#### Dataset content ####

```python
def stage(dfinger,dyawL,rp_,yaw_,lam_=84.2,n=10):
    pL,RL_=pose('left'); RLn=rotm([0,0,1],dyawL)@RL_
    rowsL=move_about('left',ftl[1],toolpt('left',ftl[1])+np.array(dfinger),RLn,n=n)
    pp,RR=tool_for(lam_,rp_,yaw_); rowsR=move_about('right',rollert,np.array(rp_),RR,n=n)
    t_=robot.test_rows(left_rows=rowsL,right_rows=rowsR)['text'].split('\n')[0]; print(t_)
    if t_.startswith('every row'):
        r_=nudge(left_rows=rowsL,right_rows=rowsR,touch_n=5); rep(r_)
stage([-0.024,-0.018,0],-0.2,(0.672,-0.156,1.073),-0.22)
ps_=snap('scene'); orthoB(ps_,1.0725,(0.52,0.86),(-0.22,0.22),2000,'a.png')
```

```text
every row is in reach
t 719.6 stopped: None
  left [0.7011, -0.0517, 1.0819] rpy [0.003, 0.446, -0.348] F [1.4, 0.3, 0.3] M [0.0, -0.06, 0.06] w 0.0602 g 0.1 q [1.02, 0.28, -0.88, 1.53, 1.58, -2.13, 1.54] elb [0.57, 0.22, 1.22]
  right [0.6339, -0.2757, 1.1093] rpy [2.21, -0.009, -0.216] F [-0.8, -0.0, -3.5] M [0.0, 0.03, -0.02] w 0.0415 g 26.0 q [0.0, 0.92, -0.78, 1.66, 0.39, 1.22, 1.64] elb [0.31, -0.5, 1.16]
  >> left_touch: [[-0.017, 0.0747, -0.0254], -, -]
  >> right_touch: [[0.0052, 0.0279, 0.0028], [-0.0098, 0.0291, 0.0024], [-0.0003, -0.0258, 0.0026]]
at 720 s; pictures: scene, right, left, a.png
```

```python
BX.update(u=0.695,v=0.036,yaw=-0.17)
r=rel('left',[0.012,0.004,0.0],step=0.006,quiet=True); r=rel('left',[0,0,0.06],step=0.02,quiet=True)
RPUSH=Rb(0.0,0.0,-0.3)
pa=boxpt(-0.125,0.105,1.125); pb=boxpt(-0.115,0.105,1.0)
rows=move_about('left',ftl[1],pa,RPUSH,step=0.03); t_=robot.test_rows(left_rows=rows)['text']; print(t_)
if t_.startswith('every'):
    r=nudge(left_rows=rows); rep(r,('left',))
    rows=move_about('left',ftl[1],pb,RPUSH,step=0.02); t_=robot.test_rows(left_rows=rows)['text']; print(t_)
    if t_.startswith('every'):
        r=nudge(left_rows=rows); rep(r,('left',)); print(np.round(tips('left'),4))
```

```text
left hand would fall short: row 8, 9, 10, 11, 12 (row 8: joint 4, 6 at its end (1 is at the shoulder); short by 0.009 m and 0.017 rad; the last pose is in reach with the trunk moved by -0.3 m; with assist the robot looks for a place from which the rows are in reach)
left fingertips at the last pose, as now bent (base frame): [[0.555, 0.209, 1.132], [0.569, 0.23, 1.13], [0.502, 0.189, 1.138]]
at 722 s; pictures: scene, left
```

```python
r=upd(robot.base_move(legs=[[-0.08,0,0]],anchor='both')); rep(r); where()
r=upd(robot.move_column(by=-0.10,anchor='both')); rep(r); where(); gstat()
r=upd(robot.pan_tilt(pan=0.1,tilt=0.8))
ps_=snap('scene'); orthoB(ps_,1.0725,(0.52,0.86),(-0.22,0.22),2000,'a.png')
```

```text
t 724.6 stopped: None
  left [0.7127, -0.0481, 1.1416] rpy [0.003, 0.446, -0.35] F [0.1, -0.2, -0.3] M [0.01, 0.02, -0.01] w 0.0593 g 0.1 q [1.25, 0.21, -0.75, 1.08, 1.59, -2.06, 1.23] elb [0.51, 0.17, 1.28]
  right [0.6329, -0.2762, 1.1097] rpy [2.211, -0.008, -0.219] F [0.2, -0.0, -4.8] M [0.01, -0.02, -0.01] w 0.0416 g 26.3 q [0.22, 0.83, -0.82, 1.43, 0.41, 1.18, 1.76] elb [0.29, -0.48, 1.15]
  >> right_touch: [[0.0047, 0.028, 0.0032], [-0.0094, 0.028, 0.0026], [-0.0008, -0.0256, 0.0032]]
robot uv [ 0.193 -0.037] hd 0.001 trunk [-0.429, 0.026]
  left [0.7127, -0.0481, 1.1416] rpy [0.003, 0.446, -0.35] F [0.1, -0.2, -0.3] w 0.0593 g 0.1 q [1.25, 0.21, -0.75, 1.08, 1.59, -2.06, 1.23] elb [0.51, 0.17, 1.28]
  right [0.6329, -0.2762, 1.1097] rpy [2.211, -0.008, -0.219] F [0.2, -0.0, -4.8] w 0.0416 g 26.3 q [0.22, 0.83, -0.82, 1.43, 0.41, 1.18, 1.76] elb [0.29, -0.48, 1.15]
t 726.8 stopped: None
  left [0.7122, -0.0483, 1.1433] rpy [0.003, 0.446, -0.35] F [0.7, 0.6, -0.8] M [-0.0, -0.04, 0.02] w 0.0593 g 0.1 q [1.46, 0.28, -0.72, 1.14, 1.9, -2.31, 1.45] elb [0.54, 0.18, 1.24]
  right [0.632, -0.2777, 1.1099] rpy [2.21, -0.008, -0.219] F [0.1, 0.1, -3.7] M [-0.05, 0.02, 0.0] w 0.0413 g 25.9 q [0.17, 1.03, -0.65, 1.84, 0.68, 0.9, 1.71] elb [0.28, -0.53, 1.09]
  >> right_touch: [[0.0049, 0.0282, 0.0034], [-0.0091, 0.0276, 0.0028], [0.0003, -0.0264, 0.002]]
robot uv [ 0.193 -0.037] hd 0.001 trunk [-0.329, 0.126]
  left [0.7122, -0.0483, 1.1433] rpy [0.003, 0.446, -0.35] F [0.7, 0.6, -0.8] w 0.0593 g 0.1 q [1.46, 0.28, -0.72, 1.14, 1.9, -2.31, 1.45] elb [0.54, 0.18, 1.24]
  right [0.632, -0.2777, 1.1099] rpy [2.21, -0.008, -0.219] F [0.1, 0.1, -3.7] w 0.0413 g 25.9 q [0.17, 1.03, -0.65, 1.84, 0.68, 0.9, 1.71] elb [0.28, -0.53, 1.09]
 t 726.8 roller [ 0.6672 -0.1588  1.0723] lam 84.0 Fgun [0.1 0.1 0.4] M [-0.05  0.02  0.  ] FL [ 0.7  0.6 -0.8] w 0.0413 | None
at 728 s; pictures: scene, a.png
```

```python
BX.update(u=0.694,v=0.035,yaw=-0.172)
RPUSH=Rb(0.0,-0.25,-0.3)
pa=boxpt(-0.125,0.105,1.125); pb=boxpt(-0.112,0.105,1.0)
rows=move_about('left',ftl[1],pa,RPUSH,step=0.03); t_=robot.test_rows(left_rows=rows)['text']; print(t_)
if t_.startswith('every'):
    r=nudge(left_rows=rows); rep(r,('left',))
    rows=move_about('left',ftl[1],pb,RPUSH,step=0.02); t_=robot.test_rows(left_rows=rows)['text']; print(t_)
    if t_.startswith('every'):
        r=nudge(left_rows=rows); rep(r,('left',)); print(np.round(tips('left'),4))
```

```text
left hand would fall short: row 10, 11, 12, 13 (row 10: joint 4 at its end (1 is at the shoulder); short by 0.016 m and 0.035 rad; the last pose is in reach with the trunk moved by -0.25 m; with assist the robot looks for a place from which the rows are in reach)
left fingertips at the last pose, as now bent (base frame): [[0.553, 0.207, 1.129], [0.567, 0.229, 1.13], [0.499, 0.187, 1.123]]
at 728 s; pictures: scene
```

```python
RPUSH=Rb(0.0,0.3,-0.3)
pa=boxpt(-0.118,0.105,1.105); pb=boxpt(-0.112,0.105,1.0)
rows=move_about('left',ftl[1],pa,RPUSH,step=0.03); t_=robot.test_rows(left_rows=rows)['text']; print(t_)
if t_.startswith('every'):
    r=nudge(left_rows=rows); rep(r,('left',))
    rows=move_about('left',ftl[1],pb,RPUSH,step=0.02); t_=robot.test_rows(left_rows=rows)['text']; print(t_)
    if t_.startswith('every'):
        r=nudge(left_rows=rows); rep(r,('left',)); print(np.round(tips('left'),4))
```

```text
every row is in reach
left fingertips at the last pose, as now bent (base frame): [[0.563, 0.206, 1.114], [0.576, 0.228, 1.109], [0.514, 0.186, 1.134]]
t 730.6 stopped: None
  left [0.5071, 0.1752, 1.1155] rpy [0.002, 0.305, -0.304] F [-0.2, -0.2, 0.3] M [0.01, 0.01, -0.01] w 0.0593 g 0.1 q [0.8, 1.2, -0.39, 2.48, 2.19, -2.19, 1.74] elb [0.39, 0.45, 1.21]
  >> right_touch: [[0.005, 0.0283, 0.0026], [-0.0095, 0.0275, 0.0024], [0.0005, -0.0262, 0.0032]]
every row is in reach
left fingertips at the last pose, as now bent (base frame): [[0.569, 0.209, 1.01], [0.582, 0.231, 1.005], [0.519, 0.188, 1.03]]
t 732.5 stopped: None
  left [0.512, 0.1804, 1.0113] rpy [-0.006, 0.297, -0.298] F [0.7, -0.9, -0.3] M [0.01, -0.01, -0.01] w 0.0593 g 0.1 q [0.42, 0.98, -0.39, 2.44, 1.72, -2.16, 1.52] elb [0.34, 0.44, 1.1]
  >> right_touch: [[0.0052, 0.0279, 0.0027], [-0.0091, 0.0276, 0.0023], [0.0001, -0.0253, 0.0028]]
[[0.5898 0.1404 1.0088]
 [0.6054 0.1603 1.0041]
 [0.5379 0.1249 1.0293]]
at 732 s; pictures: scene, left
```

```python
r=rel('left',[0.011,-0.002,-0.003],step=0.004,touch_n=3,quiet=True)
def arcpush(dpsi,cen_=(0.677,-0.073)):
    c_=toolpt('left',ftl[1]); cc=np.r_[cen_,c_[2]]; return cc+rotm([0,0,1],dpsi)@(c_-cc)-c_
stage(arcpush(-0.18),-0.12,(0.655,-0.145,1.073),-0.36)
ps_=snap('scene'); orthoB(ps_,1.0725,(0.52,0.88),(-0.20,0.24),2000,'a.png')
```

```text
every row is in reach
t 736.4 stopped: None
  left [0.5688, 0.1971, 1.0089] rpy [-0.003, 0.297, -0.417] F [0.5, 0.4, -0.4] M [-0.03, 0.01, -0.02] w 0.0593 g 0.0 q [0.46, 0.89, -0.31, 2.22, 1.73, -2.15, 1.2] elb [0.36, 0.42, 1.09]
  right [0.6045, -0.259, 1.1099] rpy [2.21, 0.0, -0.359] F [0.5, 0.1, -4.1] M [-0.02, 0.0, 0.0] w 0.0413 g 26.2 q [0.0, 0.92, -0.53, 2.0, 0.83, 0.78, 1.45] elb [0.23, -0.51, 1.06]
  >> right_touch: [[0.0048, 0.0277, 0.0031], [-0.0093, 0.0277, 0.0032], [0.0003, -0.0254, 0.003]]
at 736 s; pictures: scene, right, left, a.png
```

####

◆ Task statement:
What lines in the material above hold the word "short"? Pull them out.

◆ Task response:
left hand would fall short: row 8, 9, 10, 11, 12 (row 8: joint 4, 6 at its end (1 is at the shoulder); short by 0.009 m and 0.017 rad; the last pose is in reach with the trunk moved by -0.3 m; with assist the robot looks for a place from which the rows are in reach)
left hand would fall short: row 10, 11, 12, 13 (row 10: joint 4 at its end (1 is at the shoulder); short by 0.016 m and 0.035 rad; the last pose is in reach with the trunk moved by -0.25 m; with assist the robot looks for a place from which the rows are in reach)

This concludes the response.